The doctor grinned. "I'll get you a wheelchair and your clothes, then you can be on your way and hide inside your house for awhile until you feel better."

"I can't hide from my problems, my problem is in the waiting room."

A shadow of a grin made its way to her lips. "That boy who walked you in?"

"More like carried me in. I can't tell him I broke my arse, it's embarrassing!"

She smiled. "Well, I think he would be more worried about your wellbeing to laugh at you. Act pitiful and I'm sure he won't do a thing."

"Act pitiful? How?"

"You know, cry, limp around, wince every five minutes, keep your eyes lowered. That's all I can tell you honey. One of my nurses will escort you out once we get your chair and then I'll send your meds to a local pharmacy for your boyfriend to pick up. Okay?" She didn't wait for my answer, turning on her heel and quickly exiting the room before I could even get my response out.

"He's not my boyfriend!" I shouted, but the door had already closed behind her. Why does everyone think he's my boyfriend? Sure I'm with him all the time and I just about live with him nowadays, but that doesn't mean I'm dating the guy.

A nurse entered the room pushing an empty wheelchair and motioned for me to get in it. It took me ten minutes to get in the damn thing and two seconds for the nurse to push me ninety miles an hour down the hallway and to the waiting room door. I gulped, put my head down, and slumped back in my chair. I hope that docs advice works.

The waiting room was empty, except for a mother and her kid sitting in the corner. He looked like he'd busted his face up pretty bad on the right side, but I wasn't sure from what. My eyes met Jordan's three chairs away from the boy and his mother, and they were blank.

Shit.

He walked over quickly, but his gaze remained on the nurse as she gave him instructions on what to do after we left the hospital, which I ignored as I stared worriedly at Jordan. After what seemed like years, he nodded and took hold of the wheelchair himself and began to push me.

Nothing was said as we exited the hospital and started our journey across the parking lot to his car. I felt horrible. No, not because my ass was broken and I was dehydrated as hell and my head ached from all the morphine, but because I embarrassed myself in front of Jordan and showed him just how pathetic I was without him in my life. I was willing to kill myself if he left me or rejected me, and now he knows that. I wanted to be anywhere but around him at the moment.

He wordlessly helped me into my seat when we got to his car and said nothing as he strapped his own self in. As I tried with failure to keep my weight off my butt bone, I was also trying to capture his expression in the dark. It was still blank.

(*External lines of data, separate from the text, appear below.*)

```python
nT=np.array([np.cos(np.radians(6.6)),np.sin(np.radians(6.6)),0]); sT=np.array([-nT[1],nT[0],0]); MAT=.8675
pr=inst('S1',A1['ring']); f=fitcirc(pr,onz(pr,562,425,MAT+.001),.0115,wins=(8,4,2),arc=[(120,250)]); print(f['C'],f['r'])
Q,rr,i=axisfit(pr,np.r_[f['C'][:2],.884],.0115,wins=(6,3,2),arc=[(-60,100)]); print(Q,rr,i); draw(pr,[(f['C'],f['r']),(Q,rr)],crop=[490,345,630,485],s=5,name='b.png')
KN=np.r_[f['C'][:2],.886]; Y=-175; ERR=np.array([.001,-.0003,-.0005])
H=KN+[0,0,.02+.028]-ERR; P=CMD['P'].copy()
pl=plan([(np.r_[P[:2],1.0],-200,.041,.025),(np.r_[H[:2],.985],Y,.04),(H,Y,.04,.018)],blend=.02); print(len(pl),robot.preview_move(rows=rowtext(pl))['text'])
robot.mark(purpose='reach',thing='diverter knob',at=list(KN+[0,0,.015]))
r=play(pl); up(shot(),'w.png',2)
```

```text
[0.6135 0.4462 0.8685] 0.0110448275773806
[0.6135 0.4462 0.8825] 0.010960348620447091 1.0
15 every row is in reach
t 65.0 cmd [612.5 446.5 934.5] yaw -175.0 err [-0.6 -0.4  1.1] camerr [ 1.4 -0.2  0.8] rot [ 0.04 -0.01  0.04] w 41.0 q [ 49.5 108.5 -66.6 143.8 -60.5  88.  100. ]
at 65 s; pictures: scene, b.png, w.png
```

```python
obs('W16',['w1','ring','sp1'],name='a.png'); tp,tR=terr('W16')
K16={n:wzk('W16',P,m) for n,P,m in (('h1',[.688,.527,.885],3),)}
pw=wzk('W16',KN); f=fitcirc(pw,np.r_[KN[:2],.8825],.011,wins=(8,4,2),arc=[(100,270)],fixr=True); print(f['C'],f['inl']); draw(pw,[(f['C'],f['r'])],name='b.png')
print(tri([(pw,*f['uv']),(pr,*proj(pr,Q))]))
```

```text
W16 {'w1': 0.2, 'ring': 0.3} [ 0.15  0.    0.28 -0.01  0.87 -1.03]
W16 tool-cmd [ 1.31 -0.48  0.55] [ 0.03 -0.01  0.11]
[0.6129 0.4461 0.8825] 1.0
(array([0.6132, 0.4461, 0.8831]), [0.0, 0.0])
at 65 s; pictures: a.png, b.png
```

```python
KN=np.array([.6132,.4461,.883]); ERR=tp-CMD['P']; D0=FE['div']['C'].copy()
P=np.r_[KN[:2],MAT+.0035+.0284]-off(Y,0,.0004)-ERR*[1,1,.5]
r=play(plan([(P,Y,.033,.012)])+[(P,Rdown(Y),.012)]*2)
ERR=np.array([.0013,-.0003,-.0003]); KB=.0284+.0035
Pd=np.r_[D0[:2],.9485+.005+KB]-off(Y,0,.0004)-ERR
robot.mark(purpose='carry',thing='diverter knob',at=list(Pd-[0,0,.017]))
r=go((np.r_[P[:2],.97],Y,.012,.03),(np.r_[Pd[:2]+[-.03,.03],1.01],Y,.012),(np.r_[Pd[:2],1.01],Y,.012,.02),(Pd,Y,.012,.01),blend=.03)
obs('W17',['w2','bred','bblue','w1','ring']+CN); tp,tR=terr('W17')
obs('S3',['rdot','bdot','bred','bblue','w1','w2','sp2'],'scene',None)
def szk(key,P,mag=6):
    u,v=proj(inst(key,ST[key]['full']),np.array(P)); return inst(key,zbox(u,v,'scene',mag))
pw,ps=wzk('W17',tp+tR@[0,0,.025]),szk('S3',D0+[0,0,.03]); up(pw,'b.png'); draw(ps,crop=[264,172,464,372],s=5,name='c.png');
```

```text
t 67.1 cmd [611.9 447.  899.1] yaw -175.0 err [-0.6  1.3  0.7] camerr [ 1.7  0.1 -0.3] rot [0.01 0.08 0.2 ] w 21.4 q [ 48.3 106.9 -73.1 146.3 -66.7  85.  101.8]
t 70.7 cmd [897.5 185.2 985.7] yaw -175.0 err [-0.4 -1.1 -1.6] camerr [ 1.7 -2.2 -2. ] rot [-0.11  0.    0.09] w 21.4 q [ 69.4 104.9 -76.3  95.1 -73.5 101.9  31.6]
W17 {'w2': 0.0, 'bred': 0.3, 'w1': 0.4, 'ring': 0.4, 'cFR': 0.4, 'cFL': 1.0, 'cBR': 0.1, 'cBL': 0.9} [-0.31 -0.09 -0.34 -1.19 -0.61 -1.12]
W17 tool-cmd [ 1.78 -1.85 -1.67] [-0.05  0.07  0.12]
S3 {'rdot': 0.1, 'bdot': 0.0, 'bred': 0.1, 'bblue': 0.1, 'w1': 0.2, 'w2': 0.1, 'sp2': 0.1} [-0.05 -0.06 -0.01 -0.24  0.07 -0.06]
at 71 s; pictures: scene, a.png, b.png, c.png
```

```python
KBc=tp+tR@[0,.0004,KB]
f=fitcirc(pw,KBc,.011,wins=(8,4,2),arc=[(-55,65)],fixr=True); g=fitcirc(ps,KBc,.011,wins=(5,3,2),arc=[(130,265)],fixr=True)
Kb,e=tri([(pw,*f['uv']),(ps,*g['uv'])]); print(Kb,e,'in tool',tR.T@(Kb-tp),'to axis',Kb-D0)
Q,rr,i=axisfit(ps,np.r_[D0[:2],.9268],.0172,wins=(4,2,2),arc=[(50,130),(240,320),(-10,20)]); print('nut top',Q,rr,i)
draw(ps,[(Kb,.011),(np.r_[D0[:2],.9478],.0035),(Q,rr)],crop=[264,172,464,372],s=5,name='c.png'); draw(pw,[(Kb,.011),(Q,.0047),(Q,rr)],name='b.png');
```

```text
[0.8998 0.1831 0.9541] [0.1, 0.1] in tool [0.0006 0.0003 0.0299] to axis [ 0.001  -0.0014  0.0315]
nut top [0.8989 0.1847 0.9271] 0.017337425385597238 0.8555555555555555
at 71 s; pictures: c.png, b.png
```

He didn't look away from the road once the entire way to the pharmacy, and never looked me in the eye even when we got home. He pulled the covers over me silently and got in himself. Not a sound was heard in the room as we laid there, side my side, inches apart. I felt like crying again. Why hasn't he said anything yet? Will he ever talk to me again? Has he decided he can't be around someone so dependent on him all the time? I tried to shift weight in a more comfortable position, but all I did was jar the injured bone and cause a pathetic whine to escape my throat. I hope he didn't hear that.

"Tom?"

Ugh. He so heard it.

"Yea?" I answered.

"You okay?"

"No."

"What's wrong?"

"My ass hurts."

His giggle was the most beautiful sound I'd ever heard. "I really tried to catch you. I-I just wasn't strong enough."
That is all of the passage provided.